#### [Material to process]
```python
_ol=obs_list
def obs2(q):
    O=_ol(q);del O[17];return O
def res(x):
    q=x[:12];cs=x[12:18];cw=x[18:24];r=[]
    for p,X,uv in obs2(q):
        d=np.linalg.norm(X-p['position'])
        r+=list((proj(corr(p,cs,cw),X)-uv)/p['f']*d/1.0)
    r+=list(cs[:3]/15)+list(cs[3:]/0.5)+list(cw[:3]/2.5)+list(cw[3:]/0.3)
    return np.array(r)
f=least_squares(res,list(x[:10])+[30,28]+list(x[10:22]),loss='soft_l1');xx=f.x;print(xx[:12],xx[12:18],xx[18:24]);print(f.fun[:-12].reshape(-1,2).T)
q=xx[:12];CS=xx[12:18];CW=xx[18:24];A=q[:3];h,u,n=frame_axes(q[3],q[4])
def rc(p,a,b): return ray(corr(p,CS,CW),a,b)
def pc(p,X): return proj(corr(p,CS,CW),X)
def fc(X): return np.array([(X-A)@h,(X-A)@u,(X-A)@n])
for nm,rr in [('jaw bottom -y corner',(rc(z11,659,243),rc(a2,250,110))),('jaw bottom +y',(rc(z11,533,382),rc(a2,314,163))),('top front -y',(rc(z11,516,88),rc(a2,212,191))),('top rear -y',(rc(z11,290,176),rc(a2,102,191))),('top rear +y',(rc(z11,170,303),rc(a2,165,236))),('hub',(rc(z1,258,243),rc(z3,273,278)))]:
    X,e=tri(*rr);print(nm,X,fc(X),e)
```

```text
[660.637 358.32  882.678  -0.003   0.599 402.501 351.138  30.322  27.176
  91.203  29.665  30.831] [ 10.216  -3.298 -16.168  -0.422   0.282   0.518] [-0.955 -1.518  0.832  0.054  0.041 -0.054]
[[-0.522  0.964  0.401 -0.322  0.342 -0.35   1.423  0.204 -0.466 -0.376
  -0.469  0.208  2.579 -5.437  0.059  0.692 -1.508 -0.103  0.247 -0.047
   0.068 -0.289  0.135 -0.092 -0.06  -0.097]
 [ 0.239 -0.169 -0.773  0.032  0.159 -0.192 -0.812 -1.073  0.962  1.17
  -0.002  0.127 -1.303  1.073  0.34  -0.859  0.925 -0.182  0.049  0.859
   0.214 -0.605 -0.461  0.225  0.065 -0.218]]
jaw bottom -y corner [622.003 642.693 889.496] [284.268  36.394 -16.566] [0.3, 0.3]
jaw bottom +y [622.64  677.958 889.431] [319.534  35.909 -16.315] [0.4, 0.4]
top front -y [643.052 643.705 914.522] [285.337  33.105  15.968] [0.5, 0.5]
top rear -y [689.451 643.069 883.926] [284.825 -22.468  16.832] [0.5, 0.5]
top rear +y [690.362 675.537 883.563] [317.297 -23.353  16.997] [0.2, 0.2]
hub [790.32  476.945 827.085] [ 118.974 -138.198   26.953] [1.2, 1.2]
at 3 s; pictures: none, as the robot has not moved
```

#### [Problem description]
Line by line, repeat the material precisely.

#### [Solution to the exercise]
```python
_ol=obs_list
def obs2(q):
    O=_ol(q);del O[17];return O
def res(x):
    q=x[:12];cs=x[12:18];cw=x[18:24];r=[]
    for p,X,uv in obs2(q):
        d=np.linalg.norm(X-p['position'])
        r+=list((proj(corr(p,cs,cw),X)-uv)/p['f']*d/1.0)
    r+=list(cs[:3]/15)+list(cs[3:]/0.5)+list(cw[:3]/2.5)+list(cw[3:]/0.3)
    return np.array(r)
f=least_squares(res,list(x[:10])+[30,28]+list(x[10:22]),loss='soft_l1');xx=f.x;print(xx[:12],xx[12:18],xx[18:24]);print(f.fun[:-12].reshape(-1,2).T)
q=xx[:12];CS=xx[12:18];CW=xx[18:24];A=q[:3];h,u,n=frame_axes(q[3],q[4])
def rc(p,a,b): return ray(corr(p,CS,CW),a,b)
def pc(p,X): return proj(corr(p,CS,CW),X)
def fc(X): return np.array([(X-A)@h,(X-A)@u,(X-A)@n])
for nm,rr in [('jaw bottom -y corner',(rc(z11,659,243),rc(a2,250,110))),('jaw bottom +y',(rc(z11,533,382),rc(a2,314,163))),('top front -y',(rc(z11,516,88),rc(a2,212,191))),('top rear -y',(rc(z11,290,176),rc(a2,102,191))),('top rear +y',(rc(z11,170,303),rc(a2,165,236))),('hub',(rc(z1,258,243),rc(z3,273,278)))]:
    X,e=tri(*rr);print(nm,X,fc(X),e)
```

```text
[660.637 358.32  882.678  -0.003   0.599 402.501 351.138  30.322  27.176
  91.203  29.665  30.831] [ 10.216  -3.298 -16.168  -0.422   0.282   0.518] [-0.955 -1.518  0.832  0.054  0.041 -0.054]
[[-0.522  0.964  0.401 -0.322  0.342 -0.35   1.423  0.204 -0.466 -0.376
  -0.469  0.208  2.579 -5.437  0.059  0.692 -1.508 -0.103  0.247 -0.047
   0.068 -0.289  0.135 -0.092 -0.06  -0.097]
 [ 0.239 -0.169 -0.773  0.032  0.159 -0.192 -0.812 -1.073  0.962  1.17
  -0.002  0.127 -1.303  1.073  0.34  -0.859  0.925 -0.182  0.049  0.859
   0.214 -0.605 -0.461  0.225  0.065 -0.218]]
jaw bottom -y corner [622.003 642.693 889.496] [284.268  36.394 -16.566] [0.3, 0.3]
jaw bottom +y [622.64  677.958 889.431] [319.534  35.909 -16.315] [0.4, 0.4]
top front -y [643.052 643.705 914.522] [285.337  33.105  15.968] [0.5, 0.5]
top rear -y [689.451 643.069 883.926] [284.825 -22.468  16.832] [0.5, 0.5]
top rear +y [690.362 675.537 883.563] [317.297 -23.353  16.997] [0.2, 0.2]
hub [790.32  476.945 827.085] [ 118.974 -138.198   26.953] [1.2, 1.2]
at 3 s; pictures: none, as the robot has not moved
```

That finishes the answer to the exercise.